In January 1923, white men from nearby towns lynched Sam Carter allegedly in response to a claim that a white woman, Fannie Taylor, in nearby Sumner had been beaten and possibly raped by a Black drifter. When Black citizens defended themselves against further attack, several hundred Whites organized to comb the countryside hunting for Black residents and burned almost every structure in Rosewood. Survivors hid for several days in nearby swamps and were evacuated by train and car to larger towns. The local sheriff and the Governor refused to send aid, including the National Guard. Although state and local authorities were aware of the violence, they made no arrests for the activities in Rosewood. The town was abandoned by Black residents during the attacks. None ever returned.

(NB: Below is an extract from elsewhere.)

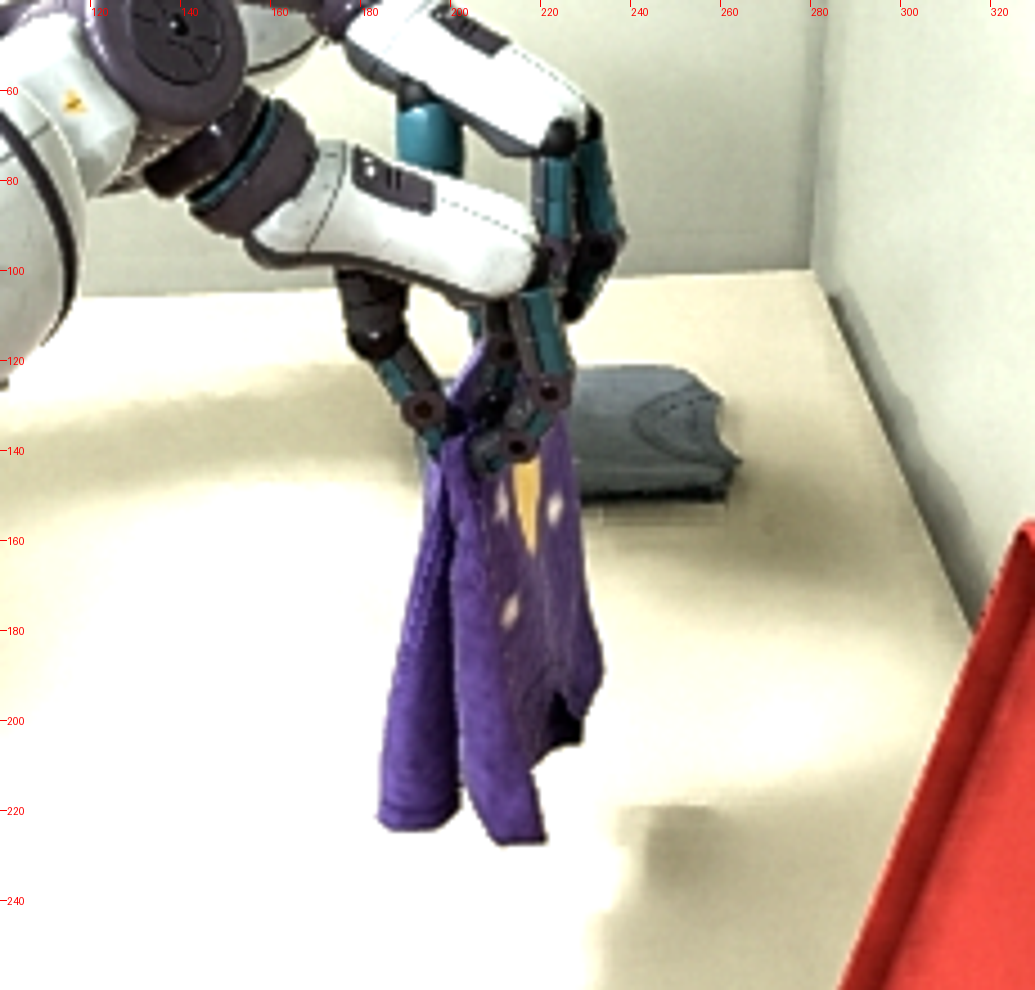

===Massacre reparations===
In the spring of 1994, the Florida state legislature voted to award $2 million in compensation for the nine surviving family members (equaling $150,000 each). In December 2010, a state scholarship was established for descendants of families that survived the massacre. Governor Jeb Bush in 2004 placed a plaque memorializing the massacre in front of John Wright's general store, the only remaining structure from the Rosewood Massacre. This plaque was vandalized on at least one occasion when it was shot at from a passing car.

===Legal Issues===
During the debate over Florida House Bill 591, the Florida Legislature's Bill that established reparations based on the Massacre, the Special Master appointed by the Legislature compared the destruction of Rosewood to the taking of private homes during the Internment of Japanese Americans and specifically cited the case of William Minoru Hohri vs. United States.

==Community services==
In 1980, the Rosewood Volunteer Fire Department was officially established and the station number was designated as 80 in District 4.

==Education==
School Board of Levy County is the school district for the entire county.